Affordable housing is a crucial part of creating safe, accessible, and sustainable communities across the United States. Two key programs, Section 8 and Section 42, are often mentioned in discussions about affordable housing. Two of the most commonly discussed programs in the U.S. are Section 8 and Section 42, but many people get confused about how they work and what sets them apart. Here, we’ll break down both programs, and explain their differences.

Section 8 - Housing Choice Vouchers

  1. Purpose: Section 8, officially known as the Housing Choice Voucher Program, is administered by the U.S. Department of Housing and Urban Development (HUD). It aims to assist low-income families, elderly individuals, and people with disabilities in obtaining safe and affordable housing.
  2. Tenant-Based Assistance: Under Section 8, eligible recipients receive vouchers that can be used to subsidize their rent in privately-owned properties. This gives tenants flexibility to choose where they want to live, as long as the landlord participates in the program.
  3. Rent Subsidy Calculation: Rental assistance is determined based on the tenant's income, family size, and local rental market conditions. Tenants typically contribute 30% of their income toward rent, while the voucher covers the remainder.
  4. Landlord Participation: Landlords who accept Section 8 vouchers agree to certain program requirements and regulations. They receive a portion of the rent directly from the housing authority on behalf of the tenant.
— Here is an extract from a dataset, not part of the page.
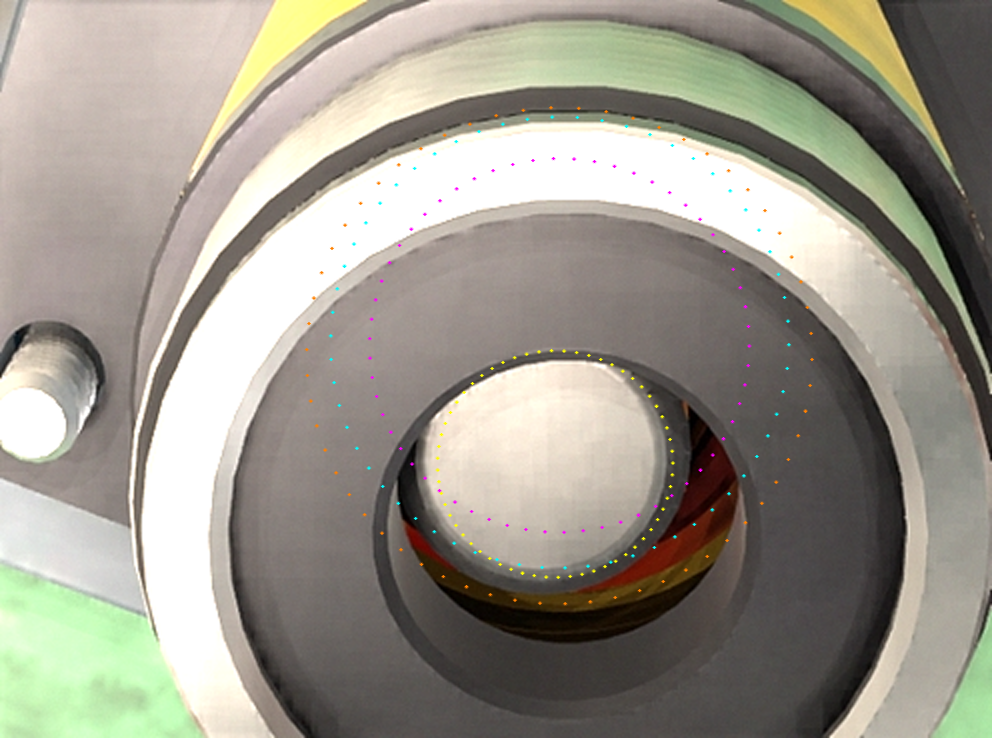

Section 42 Low-Income Housing Tax Credit (LIHTC) Program

  1. Purpose: The Section 42 program incentivizes the development of affordable rental housing by providing tax credits to property owners and developers. It is administered by state housing agencies.
  2. Project-Based Assistance: Unlike Section 8, Section 42 provides project-based assistance, meaning affordability restrictions are tied to specific properties rather than individual tenants. Developers receive tax credits from the state or federal government in exchange for keeping rents below market rates.
  3. Income Restrictions: To qualify for Section 42 housing, tenants must meet specific income limits based on the area's median income. Properties are typically targeted to households earning at or below 60% of the area median income (AMI).
  4. Long-Term Affordability: Properties that receive Section 42 tax credits are required to maintain affordability for a set period, usually 30 years, ensuring units remain accessible to low-income households.

Section 8 and Section 42 are two critical programs that contribute to affordable housing across the U.S. While Section 8 focuses on tenant flexibility and immediate rent assistance, Section 42 creates long-term, project-based affordable units through tax incentives. For real estate professionals, knowing the differences, requirements, and benefits of each program is essential for making informed decisions and supporting inclusive housing initiatives.

Disclaimer: This content is meant for informational purposes only and is not intended to be construed as financial, tax, legal, or insurance advice.